FRANKFURT (Reuters) – Germany on Monday launched its autumn vaccination campaign to prevent respiratory infection, promoting an updated COVID-19 booster shot only for the elderly or for people at high disease risks.

Germany’s public health body, the Robert Koch Institute, said that the country’s vaccine advisory panel of independent experts, known as STIKO, reiterated its recommendation that booster shots beyond a standard COVID vaccination course should only given to certain at-risk groups.

“People from 60 years of age and at-risk groups should get vaccinated, the better even if an influenza shot can go with that,” said health minister Karl Lauterbach, who is 60 and who got the new COVID shot himself on Monday.

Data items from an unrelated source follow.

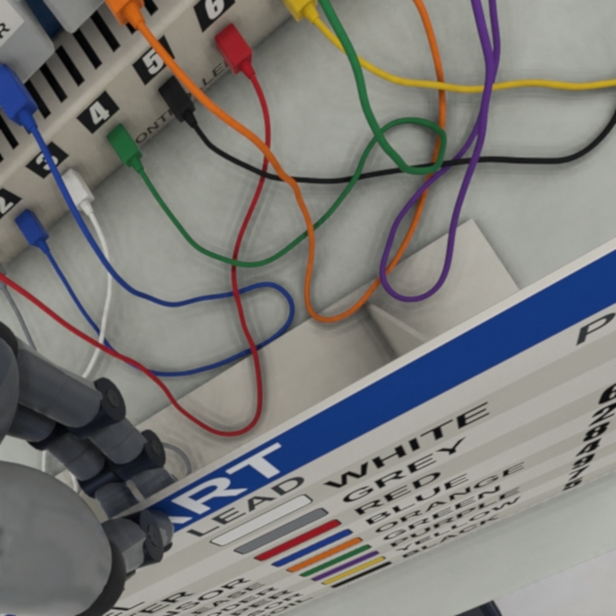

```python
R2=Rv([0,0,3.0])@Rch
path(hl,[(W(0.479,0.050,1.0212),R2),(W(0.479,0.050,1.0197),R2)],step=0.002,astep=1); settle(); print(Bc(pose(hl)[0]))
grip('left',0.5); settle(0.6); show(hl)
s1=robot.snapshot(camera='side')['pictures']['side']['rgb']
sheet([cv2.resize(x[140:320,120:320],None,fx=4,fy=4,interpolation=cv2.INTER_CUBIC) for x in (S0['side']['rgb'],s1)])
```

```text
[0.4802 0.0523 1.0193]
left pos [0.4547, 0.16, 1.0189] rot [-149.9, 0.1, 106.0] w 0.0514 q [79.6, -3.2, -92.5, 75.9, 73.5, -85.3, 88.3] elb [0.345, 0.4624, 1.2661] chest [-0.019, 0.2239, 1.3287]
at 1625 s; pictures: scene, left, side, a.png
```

With its choice to target only the elderly, at-risk or chronically ill people, residents of care homes, healthcare professionals and those in close contact with vulnerable people, Germany is broadly in line with other European countries, such as France, Italy or Britain.

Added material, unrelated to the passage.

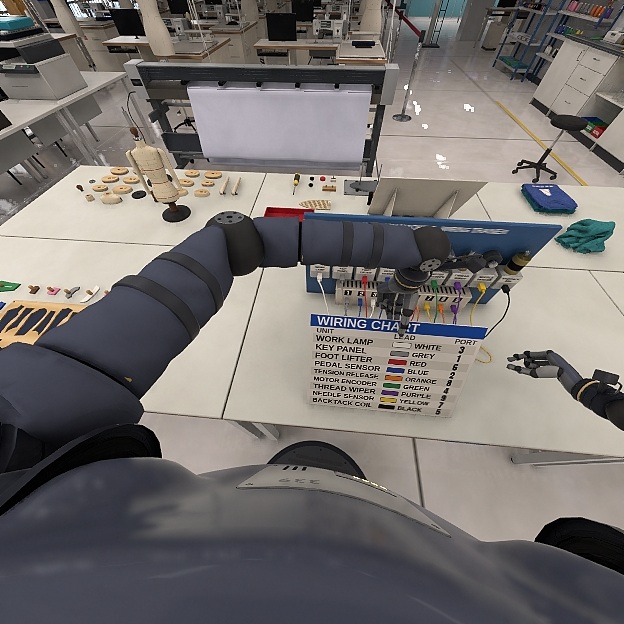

Britain has prioritised those aged 75 years and over, residents in care homes and people who are immunosuppressed for the new shots.

That contrasts with a much wider approach in the United States where the U.S. Centers for Disease Control and Prevention last week signed off on broad use of updated COVID-19 vaccines, covering ages 6 months and up.

EU regulators last month gave the green light for an updated COVID-19 vaccine from Pfizer and its German partner BioNTech, which targets the XBB.1.5 variant of Omicron. Moderna’s updated shot is also on track to win approval.